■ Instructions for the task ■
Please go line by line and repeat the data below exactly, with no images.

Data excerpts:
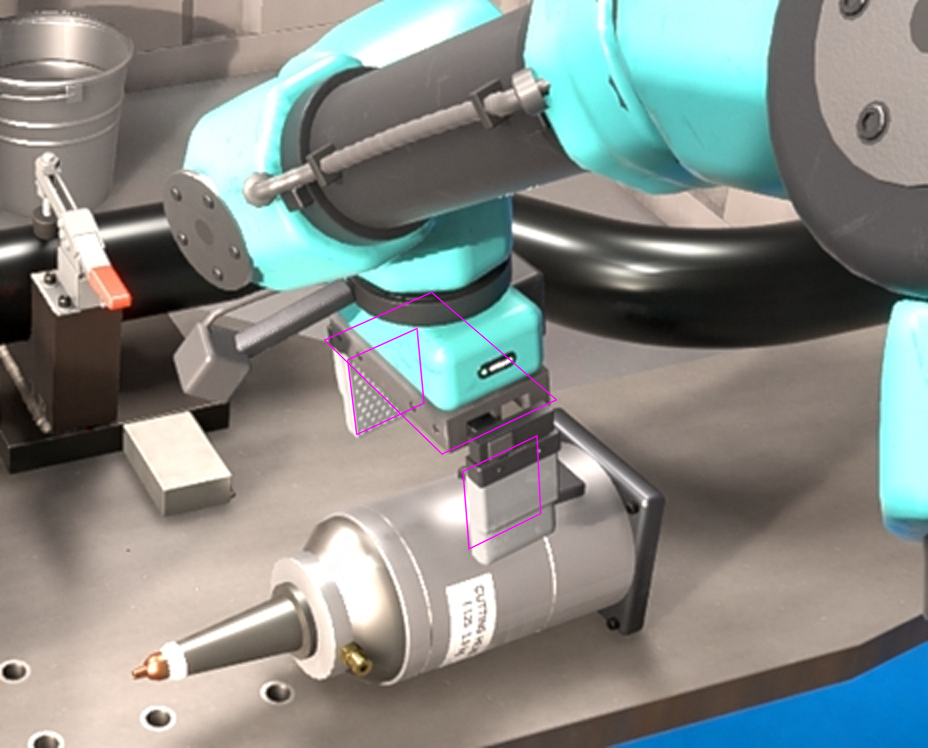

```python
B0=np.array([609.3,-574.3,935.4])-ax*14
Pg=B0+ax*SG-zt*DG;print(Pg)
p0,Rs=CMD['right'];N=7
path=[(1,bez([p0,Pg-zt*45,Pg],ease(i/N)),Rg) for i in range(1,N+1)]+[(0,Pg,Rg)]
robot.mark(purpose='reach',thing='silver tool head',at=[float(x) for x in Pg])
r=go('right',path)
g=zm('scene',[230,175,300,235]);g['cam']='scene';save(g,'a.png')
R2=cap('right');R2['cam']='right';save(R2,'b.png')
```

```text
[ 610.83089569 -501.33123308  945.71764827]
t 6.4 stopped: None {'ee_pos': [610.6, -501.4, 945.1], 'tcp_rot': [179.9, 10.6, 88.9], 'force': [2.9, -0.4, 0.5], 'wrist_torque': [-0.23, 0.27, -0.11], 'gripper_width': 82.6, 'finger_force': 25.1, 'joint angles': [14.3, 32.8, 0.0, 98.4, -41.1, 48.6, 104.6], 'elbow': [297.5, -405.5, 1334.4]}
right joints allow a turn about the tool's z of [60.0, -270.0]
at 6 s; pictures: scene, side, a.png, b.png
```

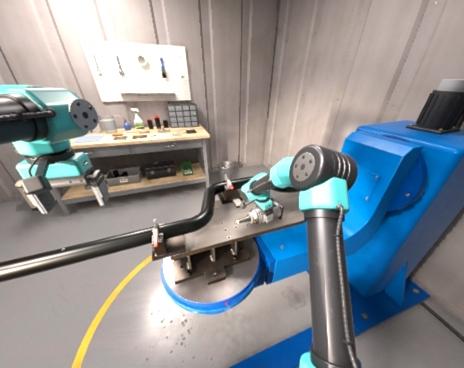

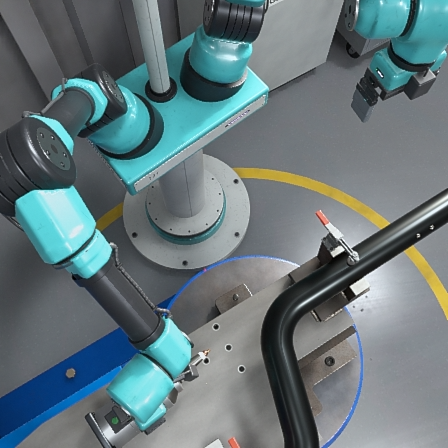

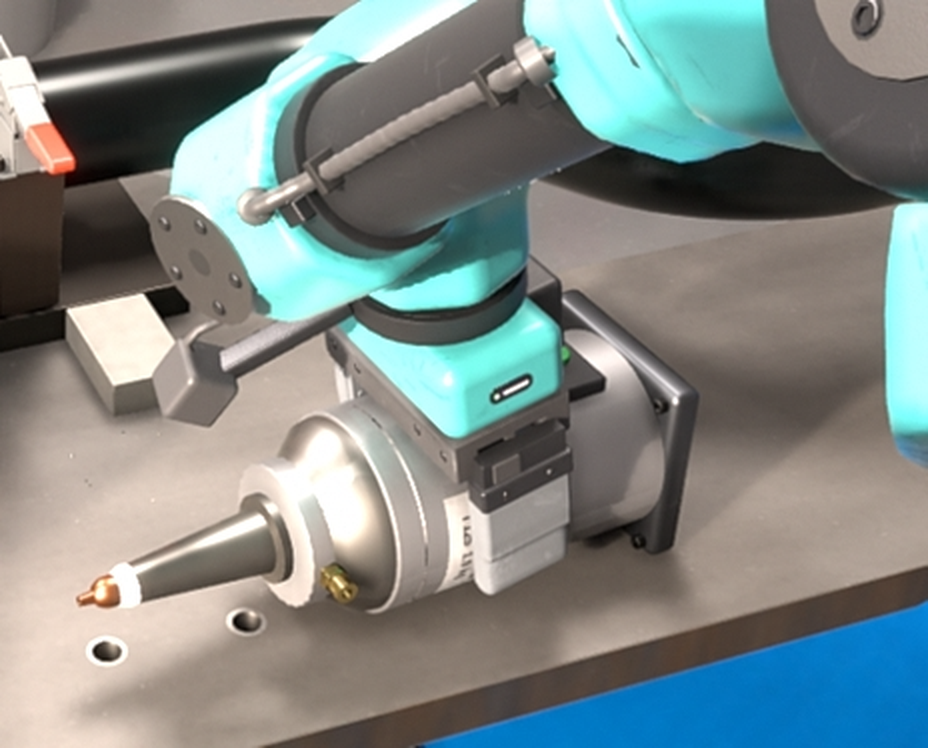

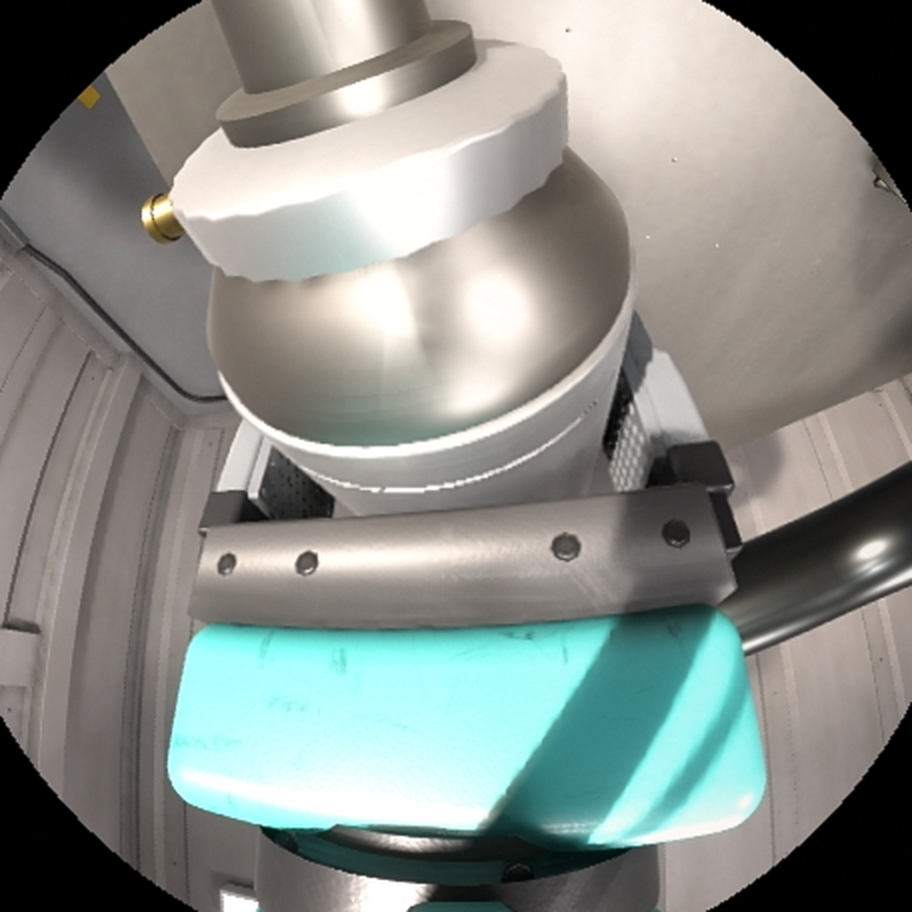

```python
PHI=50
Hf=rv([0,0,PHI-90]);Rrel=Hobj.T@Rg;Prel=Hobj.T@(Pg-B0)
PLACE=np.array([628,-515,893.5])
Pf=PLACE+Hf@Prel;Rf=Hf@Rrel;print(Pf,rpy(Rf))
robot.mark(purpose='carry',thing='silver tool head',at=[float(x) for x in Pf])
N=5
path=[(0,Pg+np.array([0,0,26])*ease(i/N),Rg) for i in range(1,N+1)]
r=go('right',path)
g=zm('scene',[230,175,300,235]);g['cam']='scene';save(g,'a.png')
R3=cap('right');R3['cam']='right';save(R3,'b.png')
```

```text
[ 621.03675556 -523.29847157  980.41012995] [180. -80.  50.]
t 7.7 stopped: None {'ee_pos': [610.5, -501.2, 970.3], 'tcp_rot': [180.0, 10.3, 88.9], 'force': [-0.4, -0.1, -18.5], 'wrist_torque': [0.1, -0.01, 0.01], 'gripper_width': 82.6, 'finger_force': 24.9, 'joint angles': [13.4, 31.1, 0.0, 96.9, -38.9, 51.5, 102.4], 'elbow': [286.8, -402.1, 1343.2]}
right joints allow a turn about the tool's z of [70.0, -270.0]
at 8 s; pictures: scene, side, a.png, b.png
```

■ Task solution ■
```python
B0=np.array([609.3,-574.3,935.4])-ax*14
Pg=B0+ax*SG-zt*DG;print(Pg)
p0,Rs=CMD['right'];N=7
path=[(1,bez([p0,Pg-zt*45,Pg],ease(i/N)),Rg) for i in range(1,N+1)]+[(0,Pg,Rg)]
robot.mark(purpose='reach',thing='silver tool head',at=[float(x) for x in Pg])
r=go('right',path)
g=zm('scene',[230,175,300,235]);g['cam']='scene';save(g,'a.png')
R2=cap('right');R2['cam']='right';save(R2,'b.png')
```

```text
[ 610.83089569 -501.33123308  945.71764827]
t 6.4 stopped: None {'ee_pos': [610.6, -501.4, 945.1], 'tcp_rot': [179.9, 10.6, 88.9], 'force': [2.9, -0.4, 0.5], 'wrist_torque': [-0.23, 0.27, -0.11], 'gripper_width': 82.6, 'finger_force': 25.1, 'joint angles': [14.3, 32.8, 0.0, 98.4, -41.1, 48.6, 104.6], 'elbow': [297.5, -405.5, 1334.4]}
right joints allow a turn about the tool's z of [60.0, -270.0]
at 6 s; pictures: scene, side, a.png, b.png
```





```python
PHI=50
Hf=rv([0,0,PHI-90]);Rrel=Hobj.T@Rg;Prel=Hobj.T@(Pg-B0)
PLACE=np.array([628,-515,893.5])
Pf=PLACE+Hf@Prel;Rf=Hf@Rrel;print(Pf,rpy(Rf))
robot.mark(purpose='carry',thing='silver tool head',at=[float(x) for x in Pf])
N=5
path=[(0,Pg+np.array([0,0,26])*ease(i/N),Rg) for i in range(1,N+1)]
r=go('right',path)
g=zm('scene',[230,175,300,235]);g['cam']='scene';save(g,'a.png')
R3=cap('right');R3['cam']='right';save(R3,'b.png')
```

```text
[ 621.03675556 -523.29847157  980.41012995] [180. -80.  50.]
t 7.7 stopped: None {'ee_pos': [610.5, -501.2, 970.3], 'tcp_rot': [180.0, 10.3, 88.9], 'force': [-0.4, -0.1, -18.5], 'wrist_torque': [0.1, -0.01, 0.01], 'gripper_width': 82.6, 'finger_force': 24.9, 'joint angles': [13.4, 31.1, 0.0, 96.9, -38.9, 51.5, 102.4], 'elbow': [286.8, -402.1, 1343.2]}
right joints allow a turn about the tool's z of [70.0, -270.0]
at 8 s; pictures: scene, side, a.png, b.png
```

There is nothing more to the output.